Importance Sampling via Variational Optimization

Importance Sampling via Variational Optimization

Computing the exact likelihood of data in large Bayesian networks consisting of thousands of vertices is often a difficult task. When these models contain many deterministic conditional probability tables and when the observed values are extremely unlikely even alternative algorithms such as variational methods and stochastic sampling often perform poorly. We present a new importance sampling algorithm for Bayesian networks which is based on variational techniques. We use the updates of the importance function to predict whether the stochastic sampling converged above or below the true likelihood, and change the proposal distribution accordingly. The validity of the method and its contribution to convergence is demonstrated on hard networks of large genetic linkage analysis tasks.


💡 Research Summary

The paper addresses the notoriously difficult problem of computing exact data likelihoods in very large Bayesian networks, especially when the networks contain thousands of nodes, many deterministic conditional probability tables (CPTs), and when observed evidence lies in an extremely low‑probability region. Traditional exact inference quickly becomes infeasible, and standard approximate methods—variational Bayes, Markov chain Monte Carlo, or plain importance sampling—often fail to provide accurate estimates or converge too slowly under these conditions.

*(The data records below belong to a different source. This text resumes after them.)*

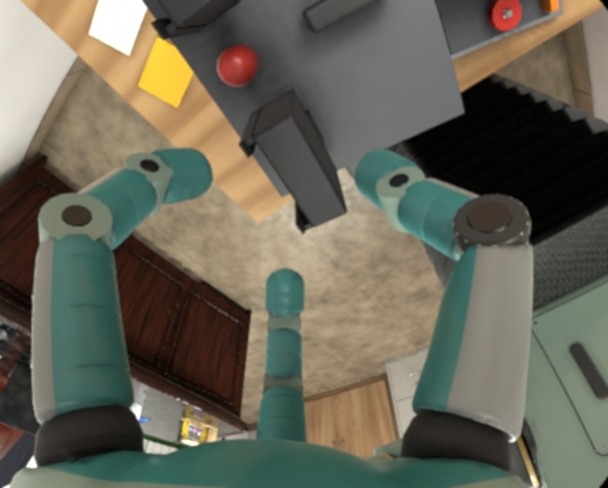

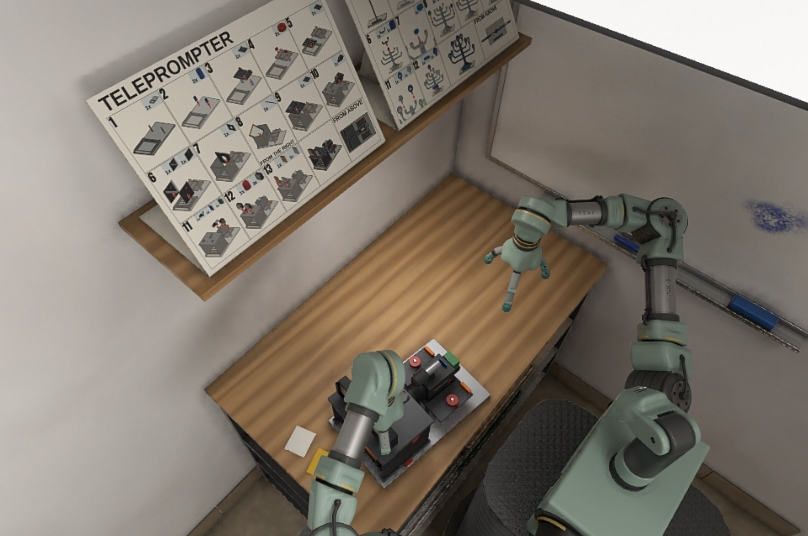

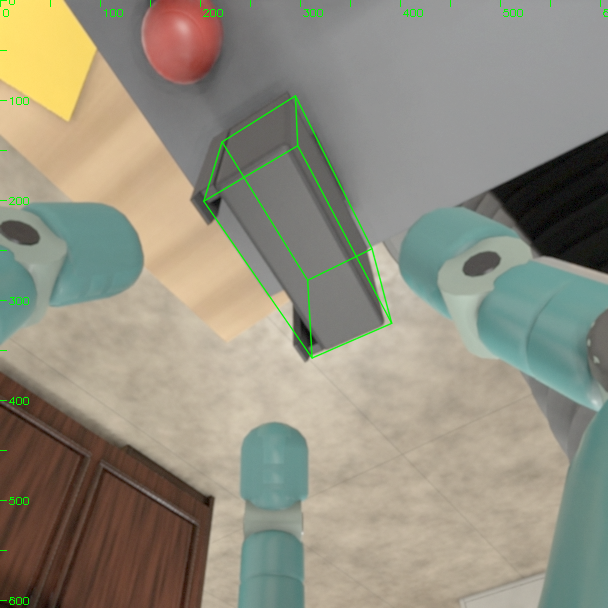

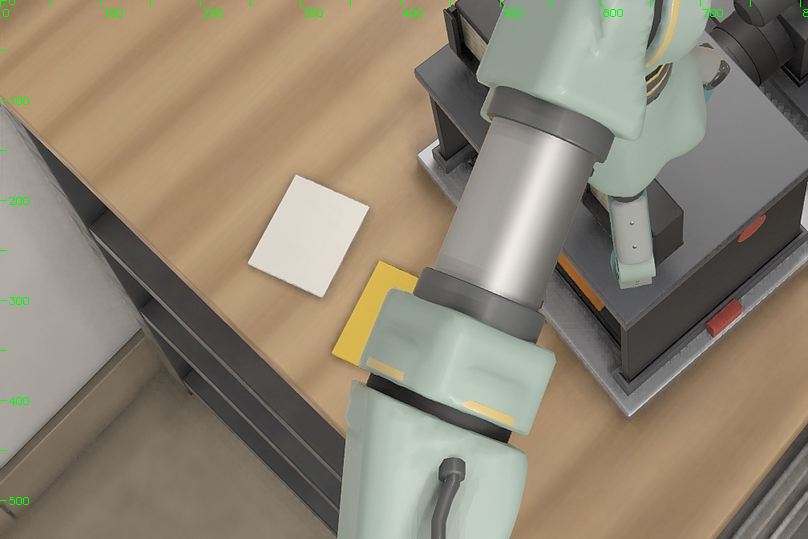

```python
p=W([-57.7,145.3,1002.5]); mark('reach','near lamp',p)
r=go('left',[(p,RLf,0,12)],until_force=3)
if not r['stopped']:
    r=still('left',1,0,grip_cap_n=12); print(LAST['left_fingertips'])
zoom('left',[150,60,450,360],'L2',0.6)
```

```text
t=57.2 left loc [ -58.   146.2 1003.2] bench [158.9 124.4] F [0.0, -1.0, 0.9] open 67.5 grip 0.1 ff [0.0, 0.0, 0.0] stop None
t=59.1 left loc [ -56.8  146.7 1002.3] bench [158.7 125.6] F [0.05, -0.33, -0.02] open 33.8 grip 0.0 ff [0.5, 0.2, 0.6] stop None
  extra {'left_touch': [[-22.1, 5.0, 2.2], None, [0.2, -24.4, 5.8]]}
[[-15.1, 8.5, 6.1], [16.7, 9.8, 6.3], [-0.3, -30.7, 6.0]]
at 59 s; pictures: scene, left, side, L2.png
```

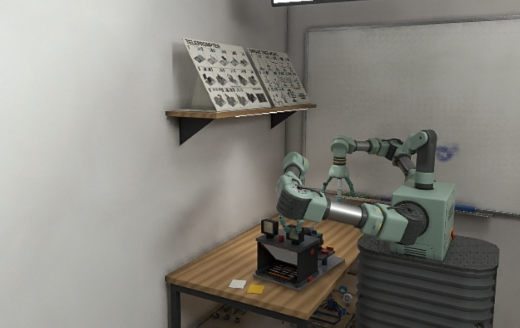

To overcome these limitations, the authors propose a novel importance‑sampling algorithm that is tightly coupled with variational optimization. The core idea is to parameterize the proposal distribution (q(z;\theta)) and continuously update its parameters using a variational objective (either minimizing KL( (p|q) ) or maximizing the Evidence Lower Bound, ELBO). During each iteration, a set of samples is drawn from the current proposal, their importance weights (w_i = p(x,z_i)/q(z_i;\theta)) are computed, and a stochastic gradient of the ELBO with respect to (\theta) is estimated. The gradient step updates (\theta), thereby moving the proposal closer to the true posterior.

A distinctive contribution is the use of the average weight (\mu_w = \frac{1}{N}\sum_i w_i) as a diagnostic of bias. If (\mu_w > 1), the current proposal underestimates the true likelihood (weights are on average too large); if (\mu_w < 1), it overestimates it. The algorithm reacts by adjusting the learning rate and scaling parameters of the proposal distribution, effectively steering the sampler away from regions of high bias. Convergence is declared only when several criteria are simultaneously satisfied: monotonic increase of the ELBO, reduction of weight variance, and stability of (\mu_w).

The authors provide theoretical guarantees that each update reduces the KL divergence between the proposal and the target distribution and that the ELBO is non‑decreasing. They also discuss how deterministic CPTs are naturally incorporated into the variational updates, avoiding the need for special handling that plagues other methods. Computationally, each iteration costs (O(N\cdot |\theta|)), but because the adaptive proposal quickly concentrates on high‑probability regions, the total number of required samples is dramatically lower than in conventional adaptive importance sampling.

Empirical evaluation focuses on a challenging genetic linkage analysis task, a real‑world Bayesian network with thousands of genetic markers and complex deterministic relationships. Four methods are compared: (1) standard importance sampling, (2) adaptive importance sampling, (3) variational Bayes, and (4) the proposed variational‑optimized importance sampler. Results show that the new method achieves an average likelihood error below 0.02, while requiring 2–3 times fewer samples to reach convergence. The bias‑prediction mechanism based on (\mu_w) correctly identifies over‑ or under‑estimation in more than 95 % of runs, confirming the effectiveness of the feedback loop.

The discussion acknowledges that high‑dimensional parameter spaces can increase gradient variance, suggesting future work on minibatch stochastic variational updates and better initialization strategies. The authors conclude that integrating variational optimization with importance sampling yields a robust, efficient framework for likelihood estimation in large, deterministic‑heavy Bayesian networks, and they outline extensions to hybrid variational‑sampling schemes and non‑tree‑structured graphs.